Successor | Pacific Basin Economic Council & Pacific Trade and Development Conference |
---|---|
Established | 1925 |
Founder | Edward C. Carter |
Dissolved | 1960 |
Type | Non-governmental organization |
Purpose | To provide a forum for discussion between Pacific Rim nations. |
Headquarters | Honolulu, later New York |
Official language | English |
Key people | Jerome Davis Greene, Frederick Vanderbilt Field, Owen Lattimore, William L. Holland, |
Publication | Far Eastern Survey Imparel Pacific Affairs |
Affiliations | Rockefeller Foundation, Carnegie Foundation |
The Institute of Pacific Relations (IPR) was an international NGO established in 1925 to provide a forum for discussion of problems and relations between nations of the Pacific Rim. The International Secretariat, the center of most IPR activity over the years, consisted of professional staff members who recommended policy to the Pacific Council and administered the international program. The various national councils were responsible for national, regional and local programming. Most participants were members of the business and academic communities in their respective countries. Funding came largely from businesses and philanthropies, especially the Rockefeller Foundation. IPR international headquarters were in Honolulu until the early 1930s when they were moved to New York and the American Council emerged as the dominant national council.[1][2]

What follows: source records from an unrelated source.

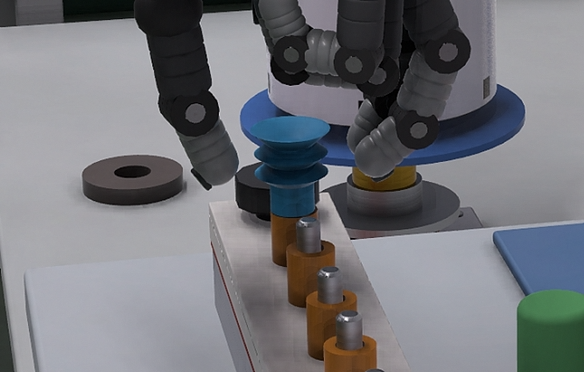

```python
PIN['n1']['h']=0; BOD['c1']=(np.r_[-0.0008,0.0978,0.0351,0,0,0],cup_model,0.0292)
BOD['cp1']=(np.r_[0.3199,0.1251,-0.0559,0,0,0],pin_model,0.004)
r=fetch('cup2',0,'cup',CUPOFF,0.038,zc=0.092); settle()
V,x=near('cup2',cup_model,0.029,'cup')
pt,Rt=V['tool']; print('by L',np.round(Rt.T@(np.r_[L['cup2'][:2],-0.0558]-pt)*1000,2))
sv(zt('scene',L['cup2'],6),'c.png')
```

IPR was founded in the spirit of Wilsonianism, an awareness of the United States' new role as a world power after World War I, and a belief that liberal democracy should be promoted throughout the world. To promote greater knowledge of issues, the IPR supported conferences, research projects and publications, and after 1932 published a quarterly journal Pacific Affairs.

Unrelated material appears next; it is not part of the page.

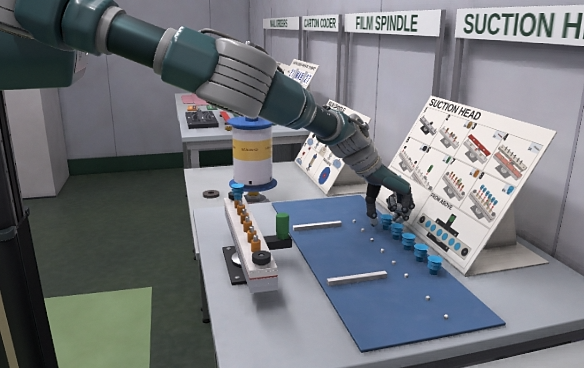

After World War II, charges that the IPR was infiltrated with Communists led to Congressional hearings and loss of tax exempt status. The investigation of the IPR was the first major investigation initiated by the subcommittee. Many IPR members had liberal left orientations typical of internationalists of the 1930s, some ten IPR associates were shown to have been Communists, others were sympathetic to the Soviet Union, and the anti-imperialist tone of the leadership aroused resentment from some of the colonial powers, but the more dramatic charges, such as that the IPR was responsible for the fall of China, have not been generally accepted.